Теперь очередь была за мной. Видит бог, сейчас все это подо мной рухнет, подумал я, сделав первый шаг, а судя по выражению лица, об этом подумал и Атаман, но я продвигался вперед — и ничего не происходило. Внизу, в паре метров от меня, с одной стороны были гнилые доски, утыканные гвоздями, а с другой — грязная вода. Мальчишки на берегу не прекращали свою пальбу, а учитель рассказывал о певчих и непевчих птицах. Рашида что-то говорила Атаману и хохотала как ненормальная.
— Брось, все равно не пройдешь! — выпалил Атаман, да я и сам был уверен, что еще две секунды — и я в воде, но как всегда ошибся. Я уже перешел на другую сторону парома, хоть ноги у меня дрожали от страха. Достаточно оступиться перед этой цацей, и завтра об этом узнает вся школа.
У Атамана ноги были кривые, потому что, начиная с того сгоревшего в конюшне деда, все в их роду были наездниками, но шагал он по этим узким, не шире ладошки, перилам, будто по облакам, а его белесые глаза потемнели — так сильно расширились зрачки. Вообще он выглядел Святым Георгием, повергнувшим змия. Я спросил Рашиду, на что они поспорили.
— Так, на ерунду, — сказала. И больше ничего не захотела добавить, но потом я узнал от Атамана, что поспорили они на поцелуй. Если мы пройдем — она нас поцелует, если нет — должны будем прыгнуть в воду, даром что еще начало мая. Она нас, конечно, не поцеловала, но зато и нам не пришлось выкупаться. Стоя, как балерина, на кончиках пальцев, она, захлебываясь словами, говорила, что мы дураки и что день сегодня какой-то дурацкий, но что было бы уж совсем идиотизмом потерять хоть минутку из него. Вообще-то я был с ней согласен, но не сказал об этом ни слова.

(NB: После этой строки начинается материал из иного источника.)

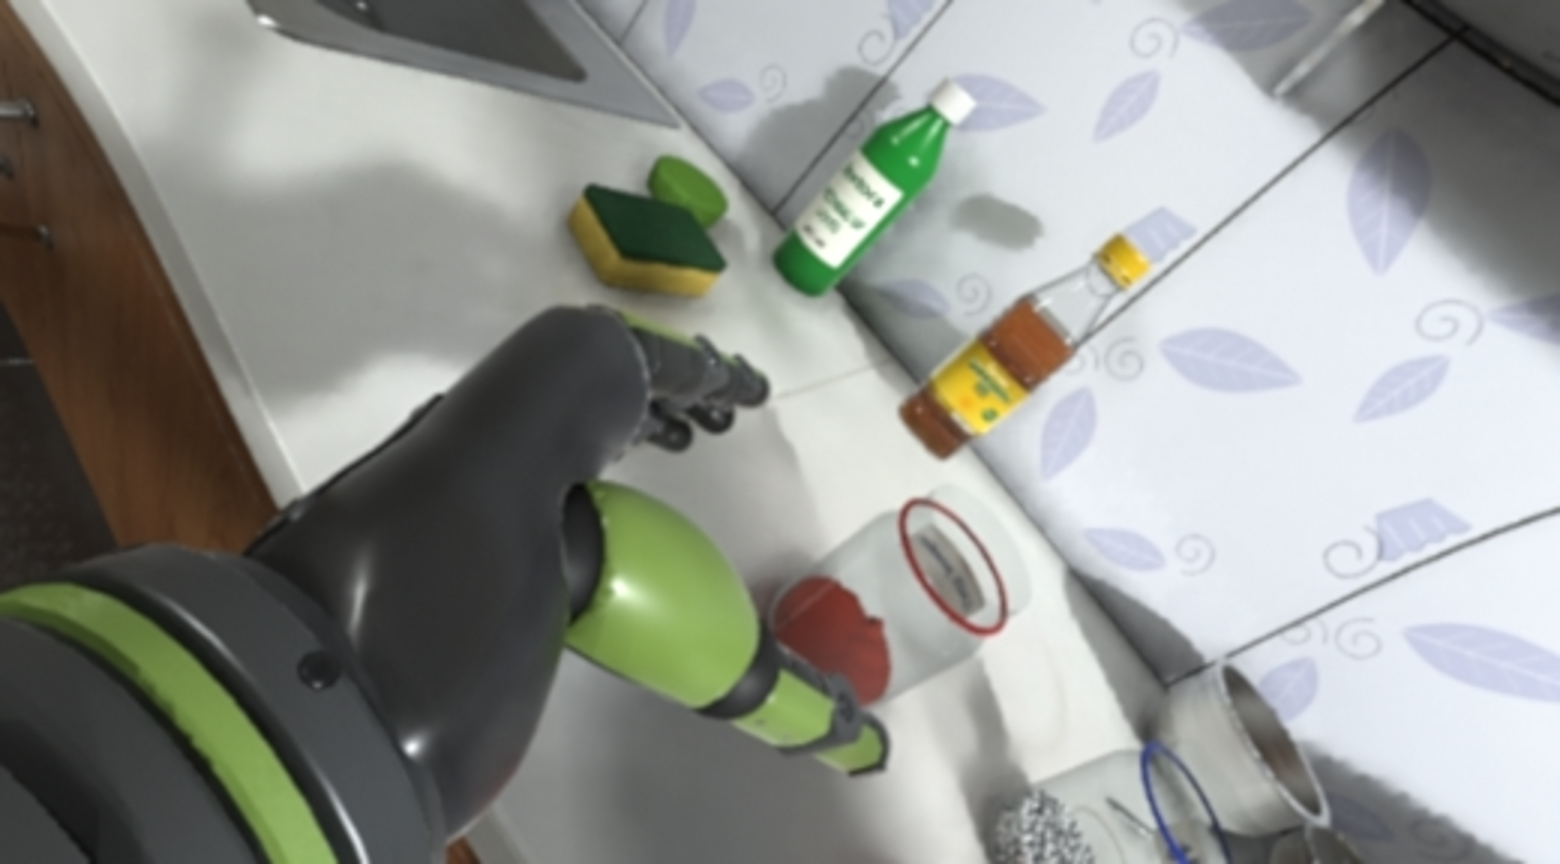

Под насыпью Тиса затопила прибрежные ивы, и теперь на этих островках из веток и намытой земли расцвели водяные ветреницы и те особенные, золотые касатики, каких не найдешь ни в одном саду. Я предложил Рашиде туда прошвырнуться и опять подал Атаману знак глазами, чтоб он слинял.

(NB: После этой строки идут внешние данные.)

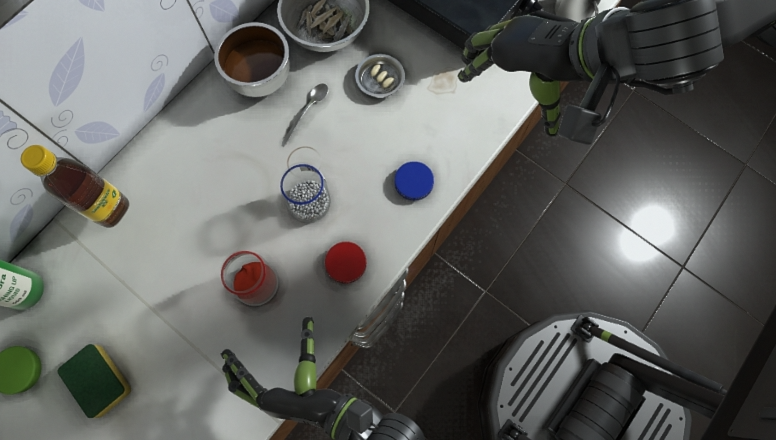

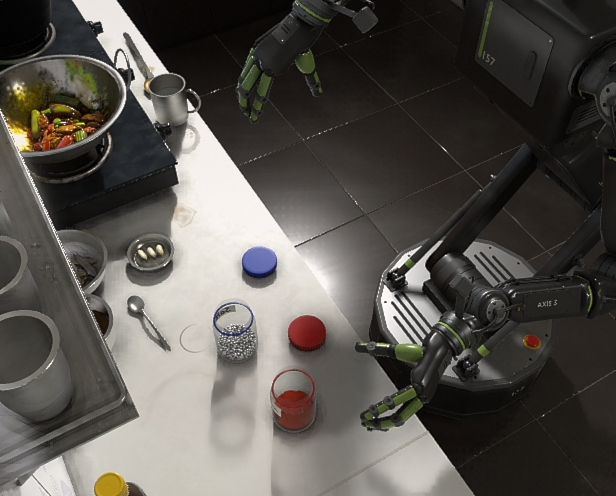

— Присмотри за бабкой и ее доходягой, — шепнул я ему, проходя мимо. Шепнул еще, чтоб он был человеком, но он человеком стать не захотел, и мы втроем час или два месили грязь возле затопленных верб, пока Рашида не набрела на привязанную к водомерному шесту лодку и не расположилась в ней. У меня вроде бы сначала мелькнула мысль, можно ли так просто распоряжаться чужой собственностью, но времени на размышления не было: Атаман уже забрался в лодку и, поджав свои обезьяньи ноги, что-то мурлыкал себе под нос.

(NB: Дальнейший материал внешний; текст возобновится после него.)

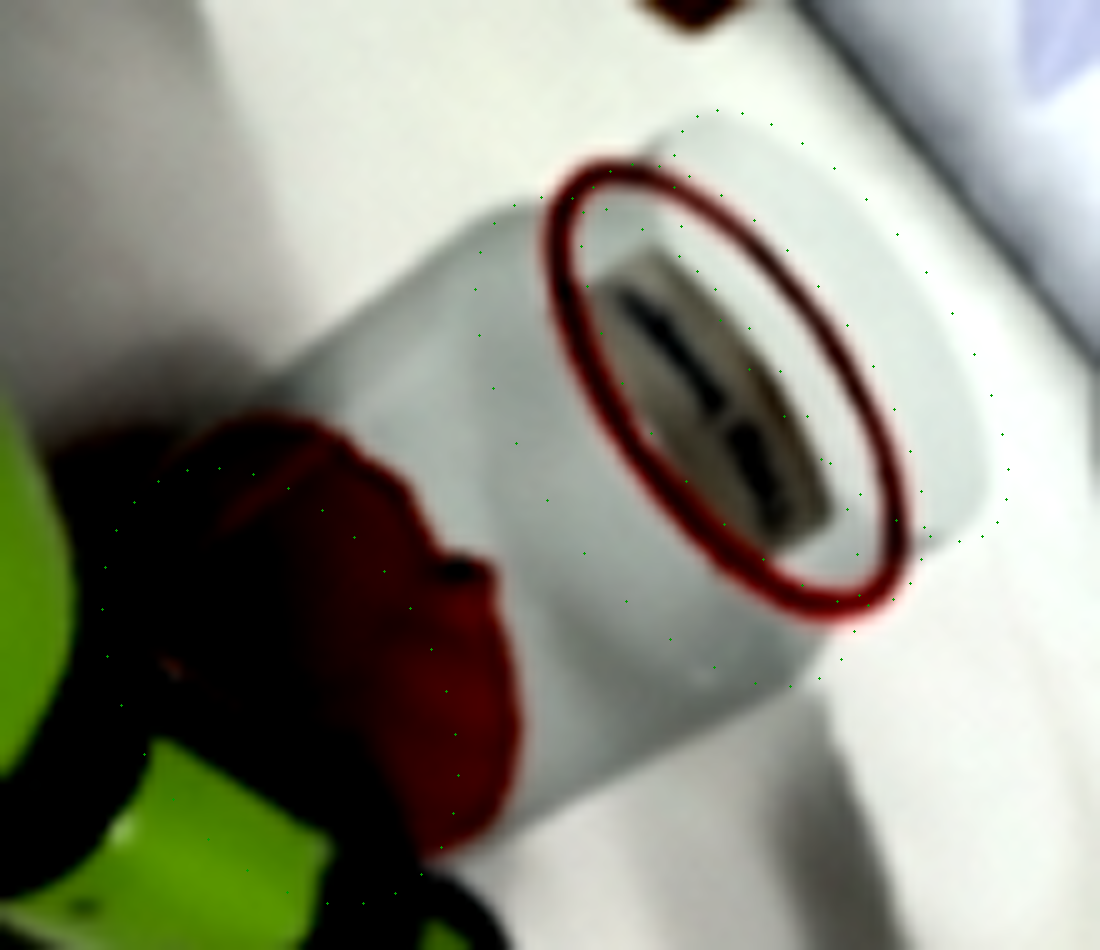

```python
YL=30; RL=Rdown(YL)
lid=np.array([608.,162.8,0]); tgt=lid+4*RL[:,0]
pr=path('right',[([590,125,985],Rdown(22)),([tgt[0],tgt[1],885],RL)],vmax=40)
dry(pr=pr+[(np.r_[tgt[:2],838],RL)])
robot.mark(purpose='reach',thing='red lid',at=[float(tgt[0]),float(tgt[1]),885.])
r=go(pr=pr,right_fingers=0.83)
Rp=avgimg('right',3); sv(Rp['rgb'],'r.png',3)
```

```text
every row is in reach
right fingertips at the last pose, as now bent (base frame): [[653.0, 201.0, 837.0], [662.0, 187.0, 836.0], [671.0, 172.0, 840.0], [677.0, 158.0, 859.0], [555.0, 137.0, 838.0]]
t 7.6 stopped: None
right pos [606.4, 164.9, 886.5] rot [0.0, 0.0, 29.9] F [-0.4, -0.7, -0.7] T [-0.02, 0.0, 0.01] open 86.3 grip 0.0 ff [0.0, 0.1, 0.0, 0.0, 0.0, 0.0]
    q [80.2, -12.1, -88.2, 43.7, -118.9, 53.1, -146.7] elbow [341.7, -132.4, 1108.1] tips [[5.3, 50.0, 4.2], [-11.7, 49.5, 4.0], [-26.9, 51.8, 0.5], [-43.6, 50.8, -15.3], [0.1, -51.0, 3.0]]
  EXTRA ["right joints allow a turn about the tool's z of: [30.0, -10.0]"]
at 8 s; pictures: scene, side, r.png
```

Цветы были желтые, холодные, и от них пахло водой и тиной. Мы набрали их целые охапки, но, когда выбрались из зарослей, на одежду нашу было страшно смотреть. О нашей обуви и говорить нечего. Рашида одну туфлю зажала под мышкой, другую, завязшую в иле и мокрой земле, едва вытащила из-под вербы, где пышно росли пучки касатиков и среди них ютилось гнездо какой-то болотной птицы. Птицы мы не видели, а яички были маленькие, с зеленоватыми крапинками. Мы взяли по одному, на память. В гнезде осталось одно, и всю обратную дорогу нам слышался крик какой-то птицы. Теперь я думаю, что это был чибис. Конечно, чибис — я затыкаю пальцами уши.